Kentucky Coal Leader Doubts Alison Lundergan Grimes Could Be Stronger Advocate Than Mitch McConnell

Alison Lundergan Grimes (l) and Mitch McConnell (r)
Credit Kentucky Secretary of State/U.S. Senate

A top coal industry leader in Kentucky is questioning if Democratic U.S. Senate candidate Alison Lundergan Grimes can break with President Obama on restraining environmental regulations.

Kentucky Coal Association President Bill Bissett also credits Republican Senate Leader Mitch McConnell for being the industry's chief proponent in Washington, D.C. despite the Grimes campaign blaming the GOP leader for job losses.

The Environmental Protection Agency is expected to unveil stricter pollution limits this week to reduce greenhouse gas emissions across the country.

Despite reports that regulations would not be as stringent on coal plants as originally expected, Grimes pounced on the Obama administration to hold off.

"Coal keeps the lights on in Kentucky—plain and simple—and I will not stand idle as overreaching regulation adversely impacts jobs and middle-class families. Any new regulations must take into account the impact on Kentucky jobs and be based on current technology that will not drive Kentucky coal out of business," Grimes said.
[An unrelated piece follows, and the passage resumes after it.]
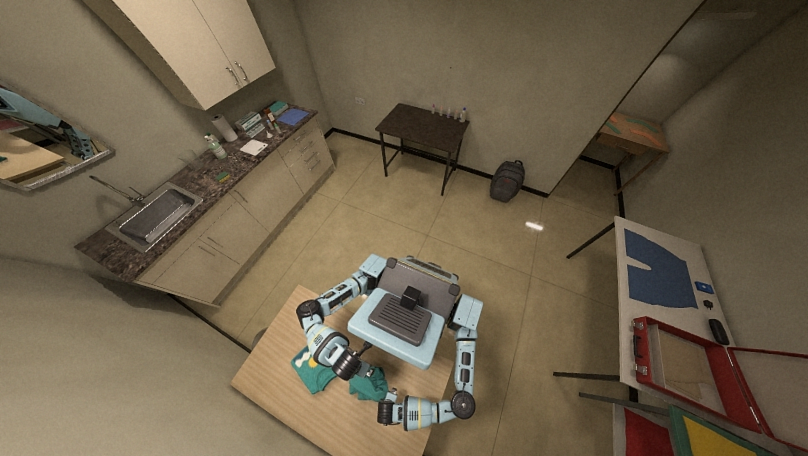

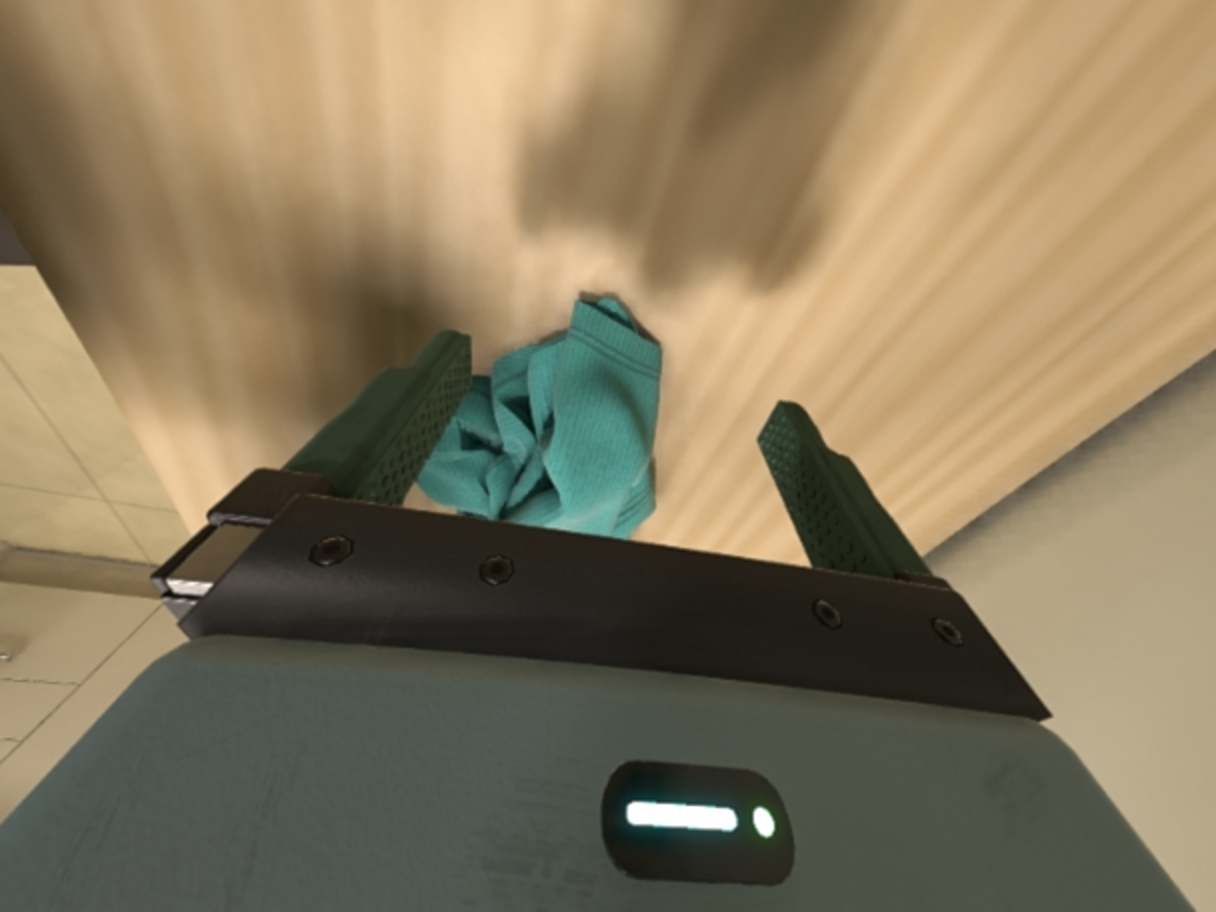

The message is part of an effort to blunt Republican attacks that Grimes would be beholden to the president's environmental agenda. But attempts to pick up support from Kentucky coal industry leaders has yet to materialize when many already view McConnell as their top advocate.

"One person's position on coal is defined and the other has yet to be," says Bissett. "I would say our industry has looked at Sen. McConnell as the chief adversary of President Obama since he took office. I think you've seen Sen. McConnell be very engaged in coal and standing in the way of a lot the president's policies as it relates to coal in Kentucky."

Bissett adds that Grimes hasn't said much about the subject until now and rarely was involved with the industry's concerns or needs in her capacity as secretary of state.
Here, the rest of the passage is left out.